Após o lançamento do videoclipe da música “Blurred Lines”, de Robin Thicke, T.I. e Pharrel, Emily ficou mundialmente famosa e, apesar dos elogios que recebeu, o modo como ela e as outras modelos foram objetificadas no clipe se tornou alvo de julgamento. Tanto o corpo da modelo quanto a política por trás dele foram escrutinados, e, anos depois, Emily revelou ter sido assediada sexualmente por Robin Thicke durante a gravação do vídeo, episódio que relata em Meu corpo.

“Jornalista após jornalista me fez a mesma pergunta: ‘O que você tem a dizer para aqueles que consideram o clipe antifeminista?’. O mundo ficou chocado ao me ouvir responder que eu não via o clipe dessa forma. ‘Estava segura com o meu corpo e a minha nudez no set’, eu dizia a eles honestamente. Eu me concentrei em como tinha me sentido durante a maior parte da filmagem, lembrando que estava na companhia de muitas mulheres em quem confiava e de quem tinha gostado”, escreve Emily.
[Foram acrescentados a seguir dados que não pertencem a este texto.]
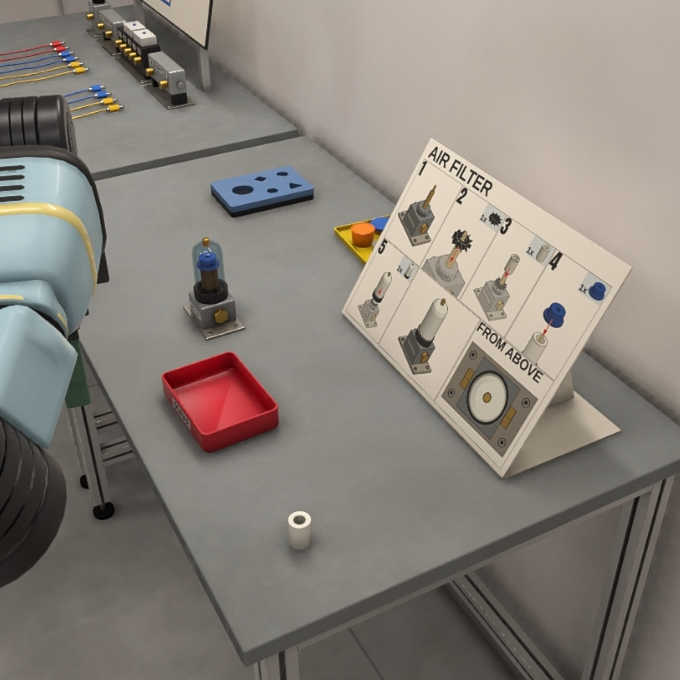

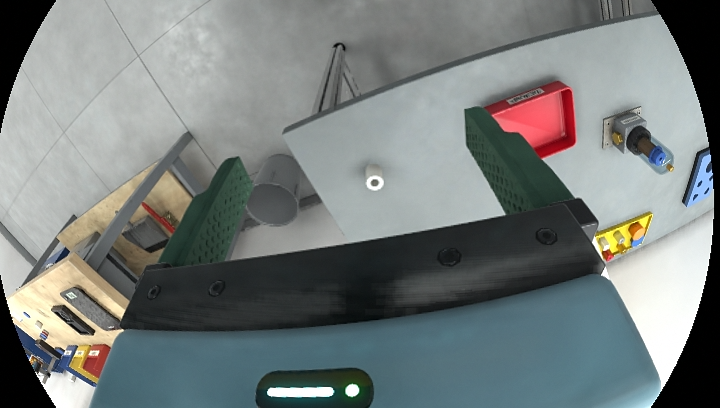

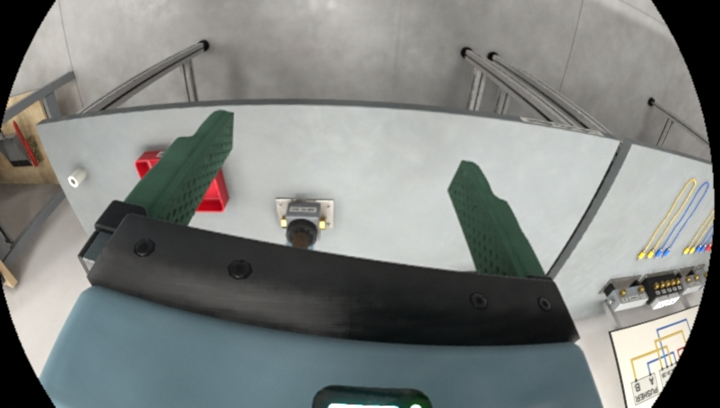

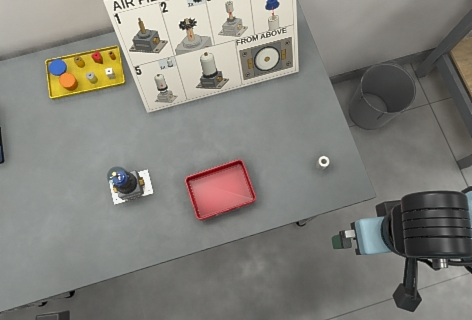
Mas Emily é mais que uma modelo bem-sucedida: é uma mulher eloquente, que interpreta bem o mundo em que vive, e em “Meu corpo” compartilha com os leitores suas percepções perspicazes sobre a beleza feminina na atualidade, os fetiches e as obsessões no que diz respeito ao corpo, a dinâmica cruel do mundo da moda e do cinema, o feminismo e a fronteira nebulosa entre consentimento e abuso que muitos homens ainda insistem em ignorar.